Le secrétaire d’État aux Transports, Jean-Baptiste Djebbari, a conseillé aux Français «d’attendre» avant de réserver des voyages pour les vacances d’été.
Pour autant, le gouvernement prépare bien l’après, et planche au développement d’une application sur téléphone intelligent, utilisable «sur la base du volontariat» pour identifier les personnes ayant été en contact avec une autre par le coronavirus, ont annoncé mercredi le ministre de la Santé Olivier Véran et le secrétaire d’État au Numérique Cédric O dans un entretien au Monde.
Par ailleurs, la France poursuit ses efforts pour s’approvisionner en masques, convoités par l’ensemble de la planète où l’épidémie a fait plus de 75 000 morts. Les «commandes sûres» atteignent désormais 1,6 milliard d’unités, selon M. Véran.
Un port généralisé du masque reste une «question ouverte» mais le gouvernement maintient pour l’heure sa recommandation d’en réserver l’usage aux soignants et personnes infectées, a-t-il également dit.

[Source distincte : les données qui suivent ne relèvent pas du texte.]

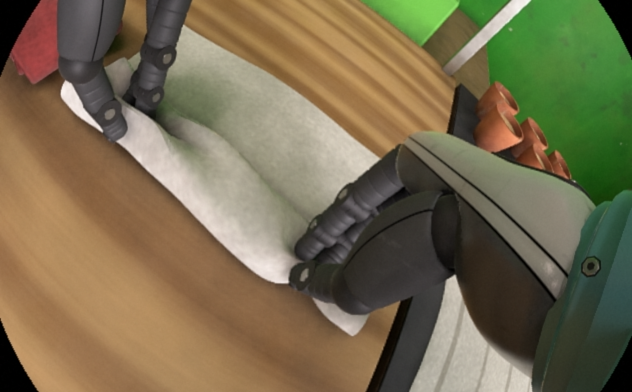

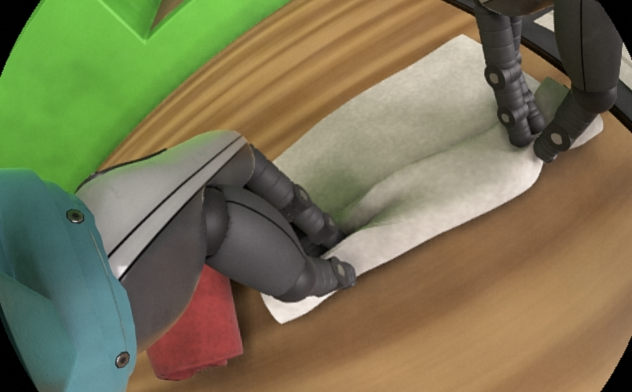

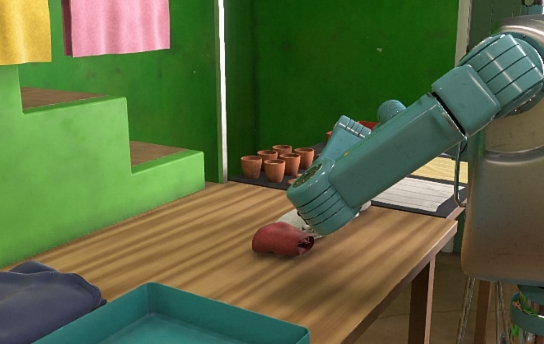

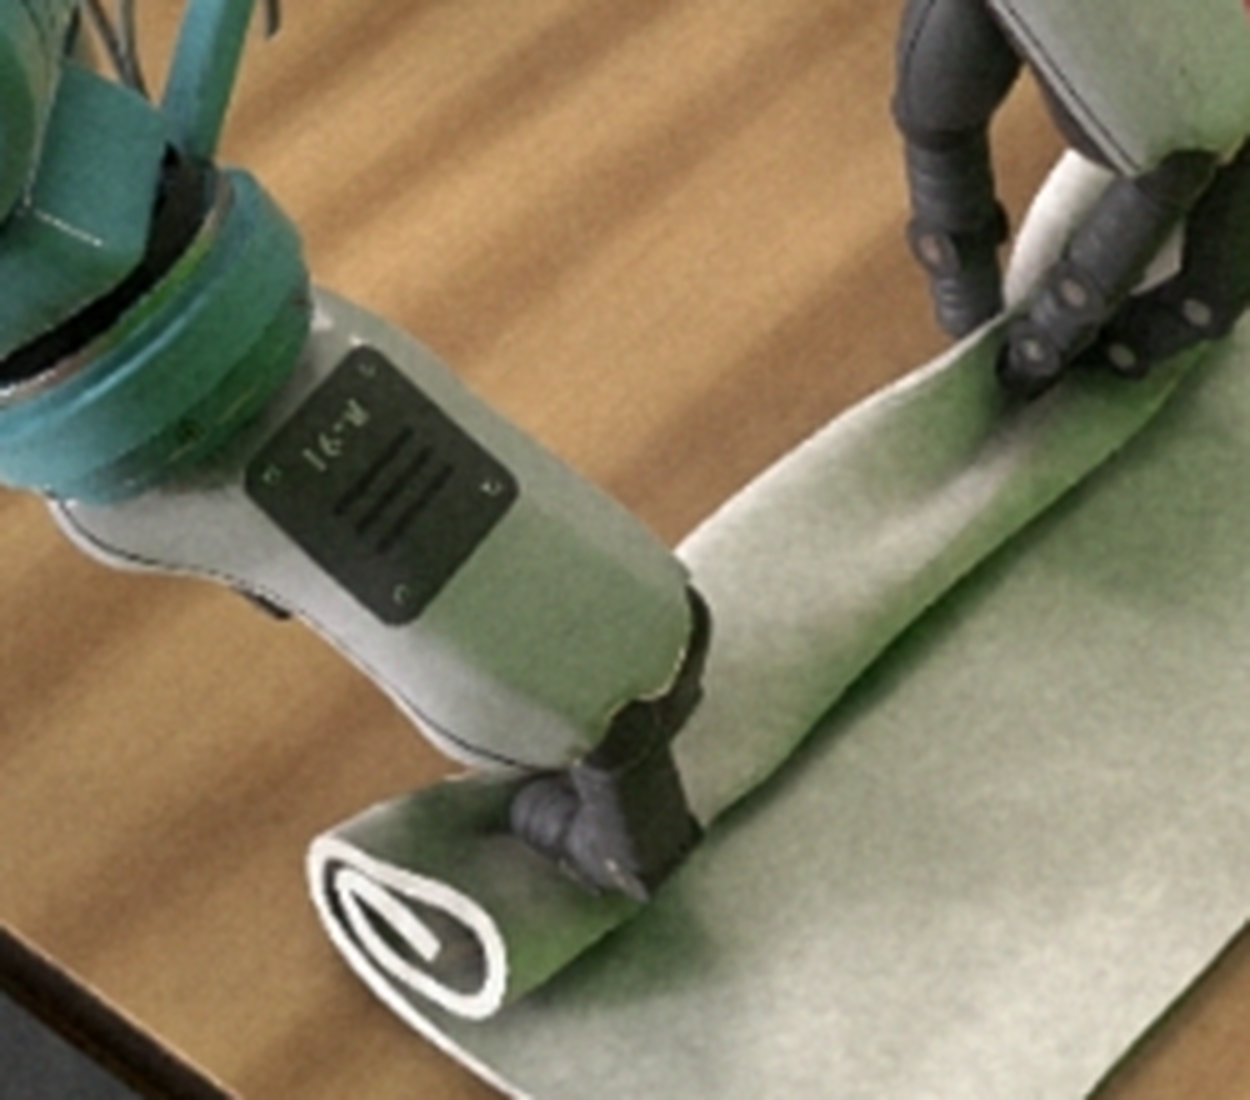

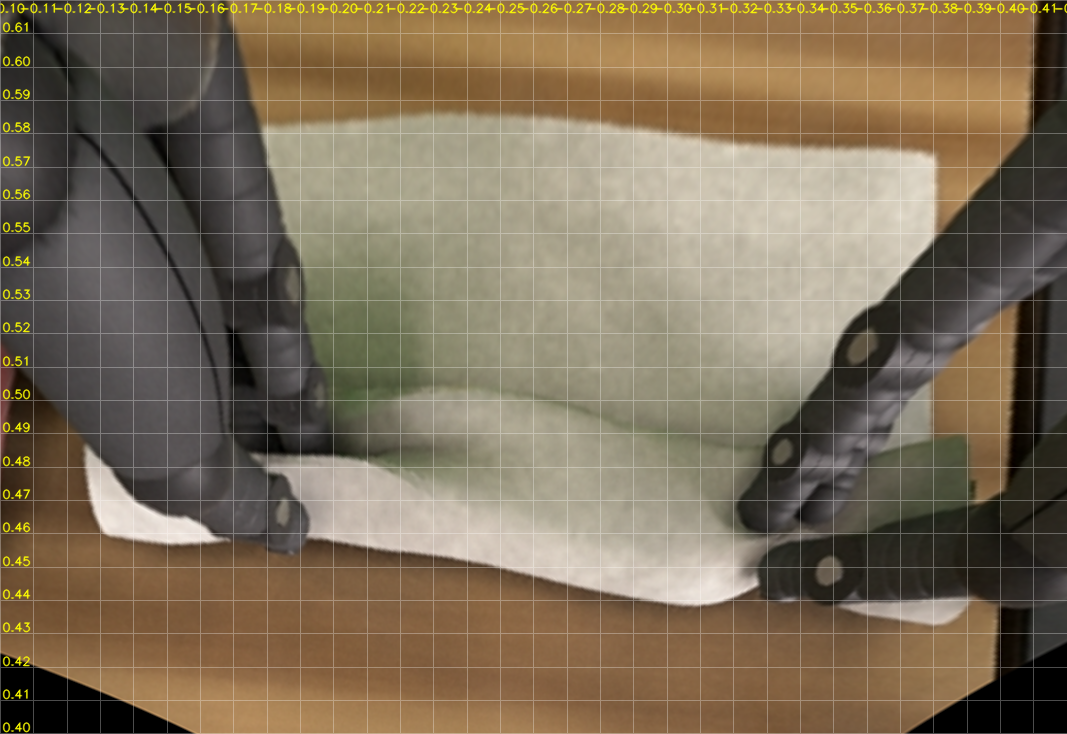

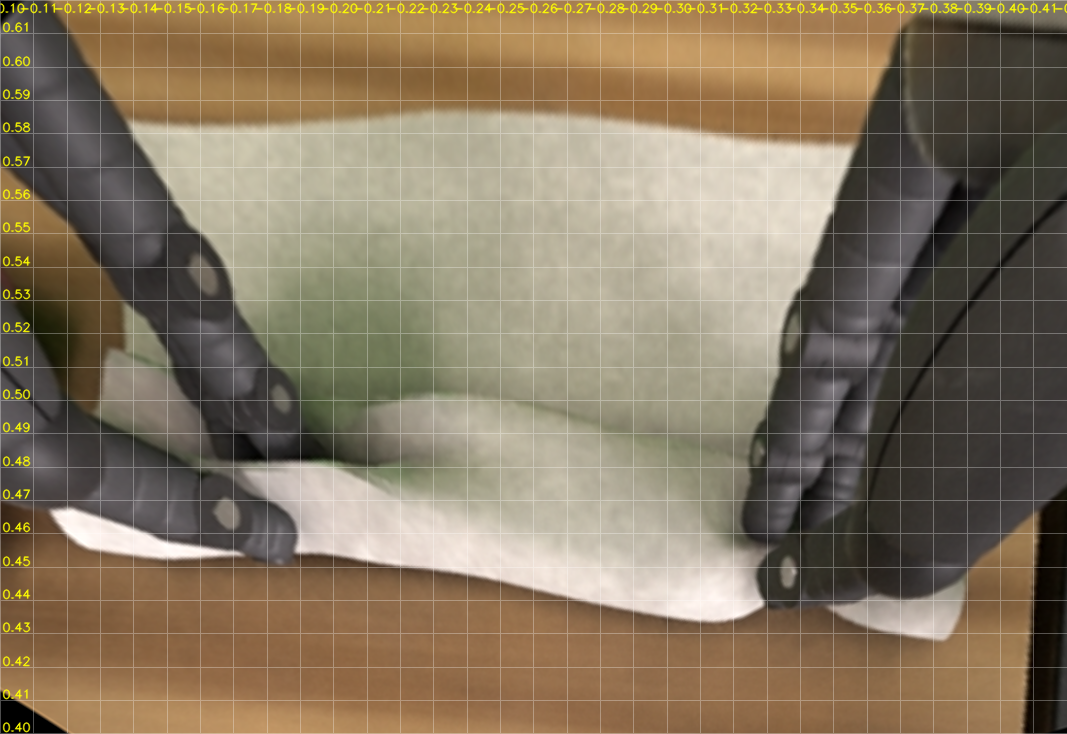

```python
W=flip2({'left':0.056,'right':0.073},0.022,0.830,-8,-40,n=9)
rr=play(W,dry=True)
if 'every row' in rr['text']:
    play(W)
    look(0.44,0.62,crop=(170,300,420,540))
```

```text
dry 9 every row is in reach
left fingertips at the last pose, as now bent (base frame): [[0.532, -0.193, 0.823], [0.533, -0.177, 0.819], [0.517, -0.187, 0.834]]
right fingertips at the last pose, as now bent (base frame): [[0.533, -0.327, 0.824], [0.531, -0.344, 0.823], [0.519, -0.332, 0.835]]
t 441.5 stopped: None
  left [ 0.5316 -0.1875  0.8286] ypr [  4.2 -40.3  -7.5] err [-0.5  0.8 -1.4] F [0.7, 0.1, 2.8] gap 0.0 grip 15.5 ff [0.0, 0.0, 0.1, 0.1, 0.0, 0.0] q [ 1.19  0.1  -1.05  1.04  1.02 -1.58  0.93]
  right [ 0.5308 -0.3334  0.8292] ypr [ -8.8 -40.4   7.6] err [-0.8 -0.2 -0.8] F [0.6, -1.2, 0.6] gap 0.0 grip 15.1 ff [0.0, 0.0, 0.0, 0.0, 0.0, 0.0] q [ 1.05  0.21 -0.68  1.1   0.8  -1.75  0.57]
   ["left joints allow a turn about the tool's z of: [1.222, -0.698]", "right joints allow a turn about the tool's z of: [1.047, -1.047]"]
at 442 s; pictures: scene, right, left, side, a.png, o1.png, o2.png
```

Lorsque viendra le temps du déconfinement, celui-ci devra certainement s’accompagner d’une «utilisation très large des masques» dans la population, a estimé Jean-François Delfraissy.
«Le déconfinement, d’un point de vue scientifique, est lié à notre capacité à fournir des outils de prévention dont le masque, il y aussi les solutions hydroalcooliques, la distanciation sociale, et surtout du dépistage à très haut niveau», a résumé le Pr Gilles Pialoux.